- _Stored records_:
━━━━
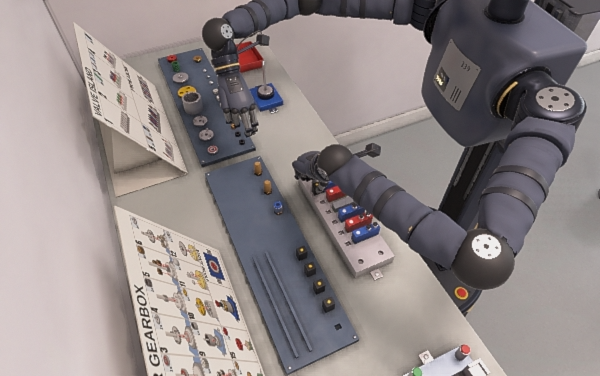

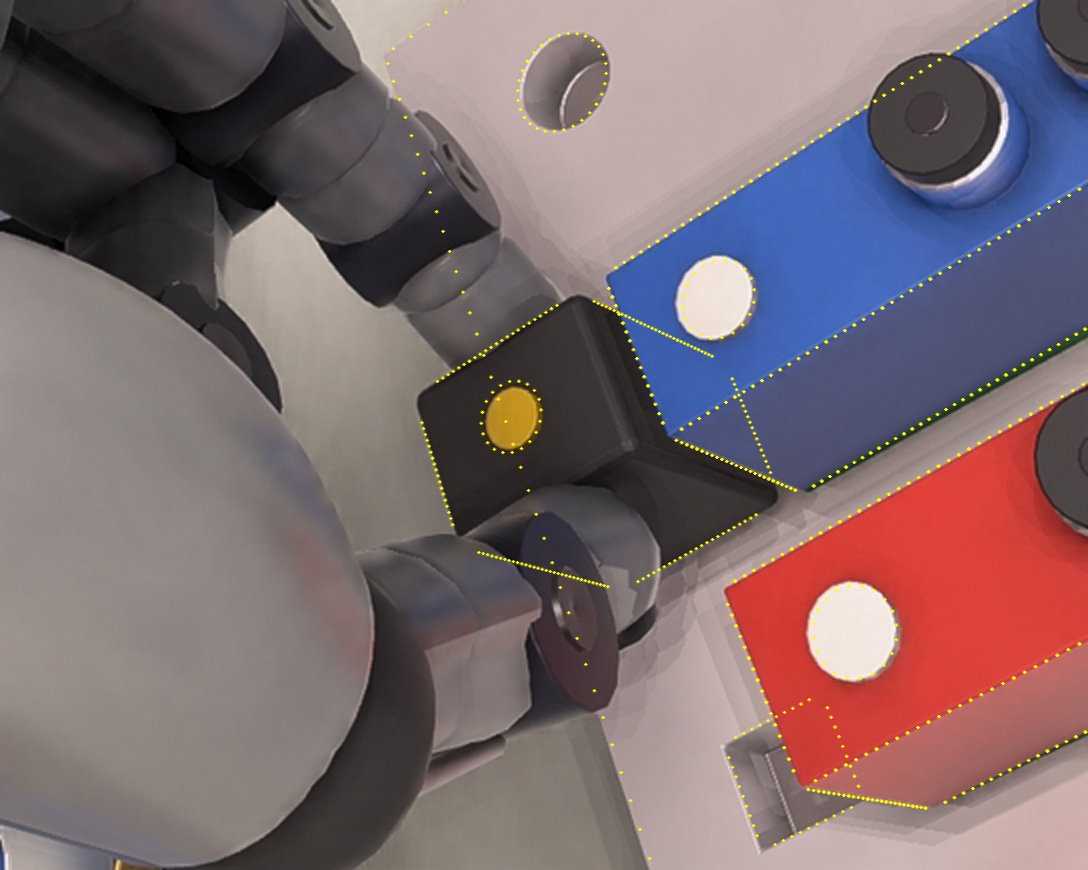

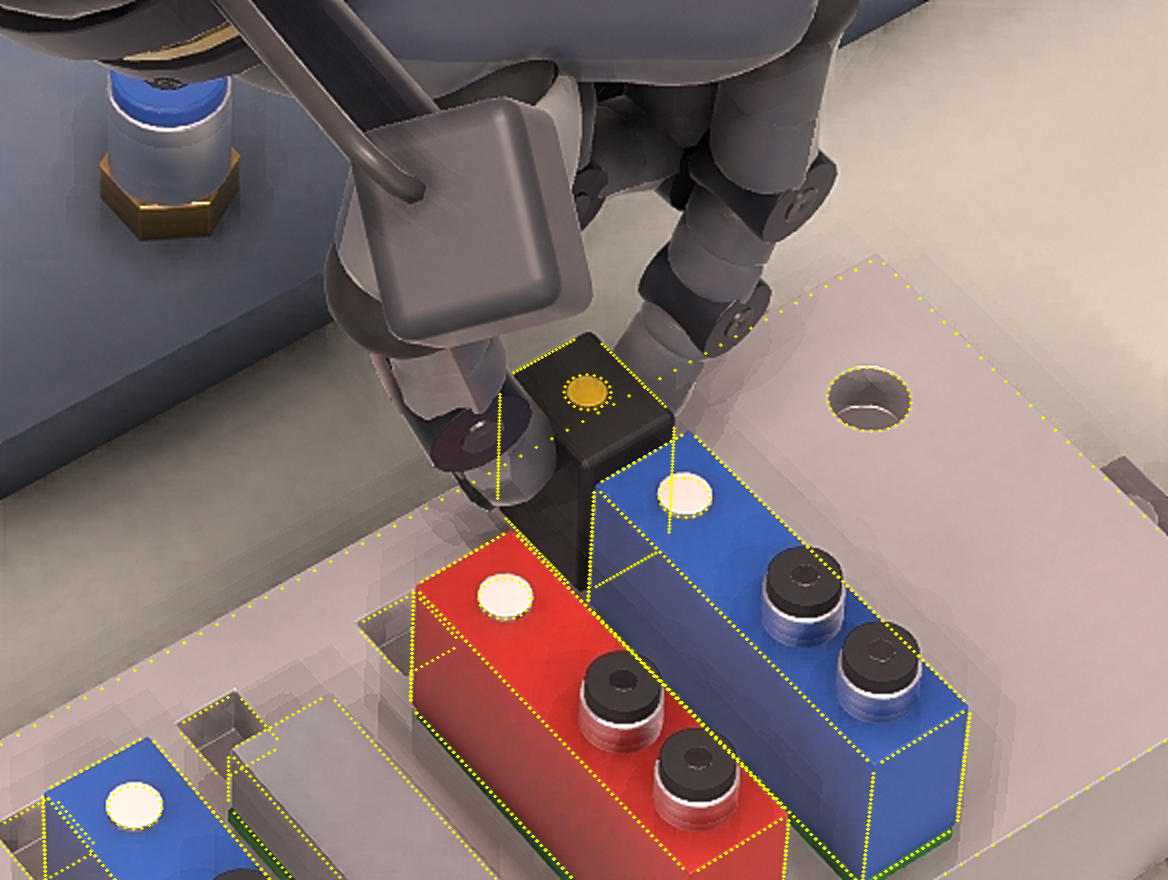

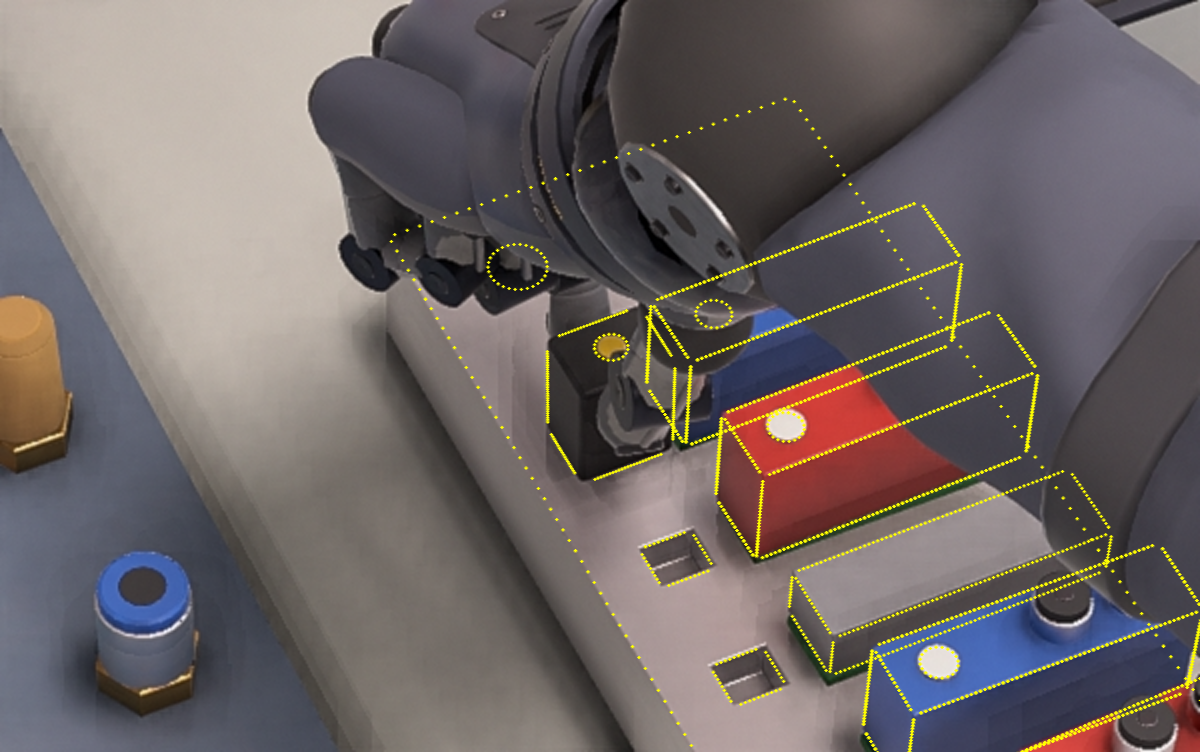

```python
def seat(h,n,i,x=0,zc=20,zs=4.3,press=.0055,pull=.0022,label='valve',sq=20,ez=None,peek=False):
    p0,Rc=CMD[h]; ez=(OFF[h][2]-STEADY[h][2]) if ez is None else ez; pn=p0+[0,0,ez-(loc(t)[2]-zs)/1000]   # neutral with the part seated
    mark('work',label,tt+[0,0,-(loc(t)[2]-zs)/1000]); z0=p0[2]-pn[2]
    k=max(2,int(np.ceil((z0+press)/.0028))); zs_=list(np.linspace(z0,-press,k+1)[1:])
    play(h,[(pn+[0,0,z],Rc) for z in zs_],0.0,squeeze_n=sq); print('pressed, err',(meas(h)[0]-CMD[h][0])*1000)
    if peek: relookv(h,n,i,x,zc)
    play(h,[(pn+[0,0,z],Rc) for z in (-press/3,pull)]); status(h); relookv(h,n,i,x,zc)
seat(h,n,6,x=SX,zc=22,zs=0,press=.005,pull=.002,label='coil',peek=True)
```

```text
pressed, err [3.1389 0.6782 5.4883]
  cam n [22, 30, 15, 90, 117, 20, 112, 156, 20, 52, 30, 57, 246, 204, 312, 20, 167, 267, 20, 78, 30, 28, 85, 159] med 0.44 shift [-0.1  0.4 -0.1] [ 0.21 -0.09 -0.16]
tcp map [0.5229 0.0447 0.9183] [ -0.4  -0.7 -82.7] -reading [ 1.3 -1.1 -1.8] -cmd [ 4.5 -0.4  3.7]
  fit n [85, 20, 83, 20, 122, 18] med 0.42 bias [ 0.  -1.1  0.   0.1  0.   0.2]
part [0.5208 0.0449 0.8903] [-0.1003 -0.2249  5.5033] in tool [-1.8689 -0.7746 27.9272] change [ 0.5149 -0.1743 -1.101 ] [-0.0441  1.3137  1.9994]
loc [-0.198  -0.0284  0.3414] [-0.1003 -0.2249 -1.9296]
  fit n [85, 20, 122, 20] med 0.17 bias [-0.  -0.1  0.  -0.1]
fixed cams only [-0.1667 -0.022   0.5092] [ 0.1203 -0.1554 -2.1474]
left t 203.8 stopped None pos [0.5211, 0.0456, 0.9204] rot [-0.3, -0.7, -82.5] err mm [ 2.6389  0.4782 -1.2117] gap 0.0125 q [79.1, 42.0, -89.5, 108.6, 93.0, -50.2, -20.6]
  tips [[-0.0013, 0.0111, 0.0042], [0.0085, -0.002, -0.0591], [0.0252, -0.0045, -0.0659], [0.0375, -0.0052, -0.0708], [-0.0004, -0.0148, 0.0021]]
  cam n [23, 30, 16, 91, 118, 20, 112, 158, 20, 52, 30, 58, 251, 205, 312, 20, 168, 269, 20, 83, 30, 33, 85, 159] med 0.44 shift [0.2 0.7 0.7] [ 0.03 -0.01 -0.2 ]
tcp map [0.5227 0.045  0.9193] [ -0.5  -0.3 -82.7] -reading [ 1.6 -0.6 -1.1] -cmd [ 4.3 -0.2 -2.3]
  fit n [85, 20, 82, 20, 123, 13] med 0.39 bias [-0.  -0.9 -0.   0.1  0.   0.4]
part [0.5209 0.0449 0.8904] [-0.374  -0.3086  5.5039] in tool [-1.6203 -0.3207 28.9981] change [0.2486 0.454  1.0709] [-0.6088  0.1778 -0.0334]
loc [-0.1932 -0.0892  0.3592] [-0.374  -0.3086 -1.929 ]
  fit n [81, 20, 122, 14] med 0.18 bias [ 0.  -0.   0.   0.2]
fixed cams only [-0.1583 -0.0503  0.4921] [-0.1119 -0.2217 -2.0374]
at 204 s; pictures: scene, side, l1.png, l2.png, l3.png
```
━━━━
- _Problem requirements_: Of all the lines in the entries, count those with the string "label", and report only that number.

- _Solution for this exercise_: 3